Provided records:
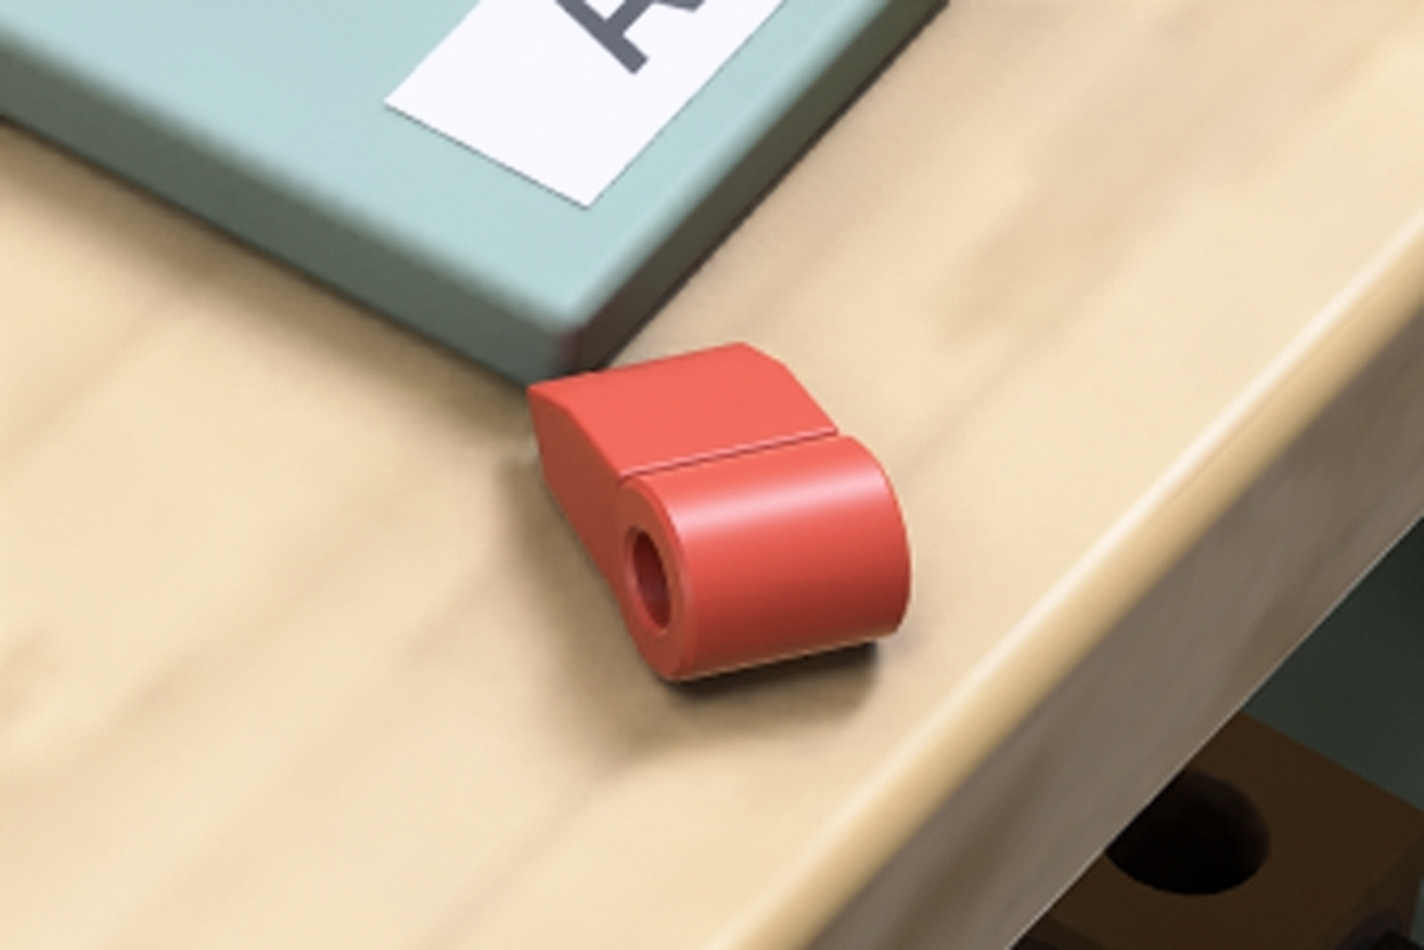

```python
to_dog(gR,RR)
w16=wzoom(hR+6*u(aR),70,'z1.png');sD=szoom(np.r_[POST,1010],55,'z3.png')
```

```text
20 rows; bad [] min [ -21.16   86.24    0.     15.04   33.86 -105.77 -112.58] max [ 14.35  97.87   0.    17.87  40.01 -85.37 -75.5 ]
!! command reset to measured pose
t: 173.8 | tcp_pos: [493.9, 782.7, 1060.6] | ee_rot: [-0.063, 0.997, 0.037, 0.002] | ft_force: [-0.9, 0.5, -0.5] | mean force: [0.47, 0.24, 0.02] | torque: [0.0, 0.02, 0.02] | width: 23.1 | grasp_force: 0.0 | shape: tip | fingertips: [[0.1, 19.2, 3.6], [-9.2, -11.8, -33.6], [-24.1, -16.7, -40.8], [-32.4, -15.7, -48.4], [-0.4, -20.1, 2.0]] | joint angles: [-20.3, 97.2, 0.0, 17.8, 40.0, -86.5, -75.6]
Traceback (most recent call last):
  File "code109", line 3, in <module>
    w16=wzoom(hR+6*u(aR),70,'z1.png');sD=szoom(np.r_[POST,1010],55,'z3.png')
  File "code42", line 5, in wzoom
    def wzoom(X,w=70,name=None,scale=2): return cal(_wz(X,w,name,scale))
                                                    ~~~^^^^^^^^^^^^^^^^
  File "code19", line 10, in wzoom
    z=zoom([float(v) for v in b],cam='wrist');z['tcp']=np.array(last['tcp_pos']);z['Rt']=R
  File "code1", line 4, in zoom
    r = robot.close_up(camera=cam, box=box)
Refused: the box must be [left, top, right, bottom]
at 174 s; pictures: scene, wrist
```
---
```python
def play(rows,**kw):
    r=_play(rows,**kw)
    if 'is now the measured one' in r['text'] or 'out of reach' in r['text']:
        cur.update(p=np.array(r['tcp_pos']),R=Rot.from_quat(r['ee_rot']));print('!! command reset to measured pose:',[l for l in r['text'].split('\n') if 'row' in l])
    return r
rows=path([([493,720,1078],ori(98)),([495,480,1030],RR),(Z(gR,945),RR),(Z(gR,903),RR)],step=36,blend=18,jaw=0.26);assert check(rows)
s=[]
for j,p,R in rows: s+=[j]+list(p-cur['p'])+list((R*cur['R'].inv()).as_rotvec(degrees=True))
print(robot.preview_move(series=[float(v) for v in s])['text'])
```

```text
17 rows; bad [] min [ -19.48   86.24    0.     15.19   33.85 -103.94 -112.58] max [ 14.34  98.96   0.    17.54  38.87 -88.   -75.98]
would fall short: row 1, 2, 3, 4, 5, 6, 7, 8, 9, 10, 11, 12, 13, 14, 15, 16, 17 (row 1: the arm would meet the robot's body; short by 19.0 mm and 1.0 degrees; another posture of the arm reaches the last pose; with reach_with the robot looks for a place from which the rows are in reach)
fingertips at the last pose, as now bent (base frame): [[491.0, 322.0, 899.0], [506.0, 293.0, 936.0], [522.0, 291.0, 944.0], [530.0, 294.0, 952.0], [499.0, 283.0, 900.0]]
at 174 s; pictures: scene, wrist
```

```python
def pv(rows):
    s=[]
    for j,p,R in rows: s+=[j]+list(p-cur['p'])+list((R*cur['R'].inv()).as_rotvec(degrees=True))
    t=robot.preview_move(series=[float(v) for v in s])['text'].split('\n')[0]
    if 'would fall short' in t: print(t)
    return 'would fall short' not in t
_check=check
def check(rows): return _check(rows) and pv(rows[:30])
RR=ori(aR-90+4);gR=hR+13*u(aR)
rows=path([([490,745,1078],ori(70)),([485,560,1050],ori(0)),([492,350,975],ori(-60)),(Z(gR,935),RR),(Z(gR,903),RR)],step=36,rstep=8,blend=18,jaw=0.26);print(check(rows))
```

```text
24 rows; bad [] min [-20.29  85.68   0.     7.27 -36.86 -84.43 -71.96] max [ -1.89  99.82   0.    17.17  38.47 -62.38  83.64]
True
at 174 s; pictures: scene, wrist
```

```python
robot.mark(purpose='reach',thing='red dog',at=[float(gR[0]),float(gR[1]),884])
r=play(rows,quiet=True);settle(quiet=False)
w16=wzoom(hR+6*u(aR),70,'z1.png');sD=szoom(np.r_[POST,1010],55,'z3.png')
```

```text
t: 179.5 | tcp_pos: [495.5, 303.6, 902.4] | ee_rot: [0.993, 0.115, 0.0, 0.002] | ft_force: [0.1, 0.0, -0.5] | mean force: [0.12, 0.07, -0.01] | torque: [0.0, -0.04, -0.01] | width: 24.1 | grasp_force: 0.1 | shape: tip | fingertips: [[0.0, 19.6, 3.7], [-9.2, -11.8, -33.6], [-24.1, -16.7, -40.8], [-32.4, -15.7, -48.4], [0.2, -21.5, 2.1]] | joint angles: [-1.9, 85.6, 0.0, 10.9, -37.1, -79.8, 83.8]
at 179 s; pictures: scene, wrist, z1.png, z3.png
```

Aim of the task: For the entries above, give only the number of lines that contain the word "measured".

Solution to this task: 3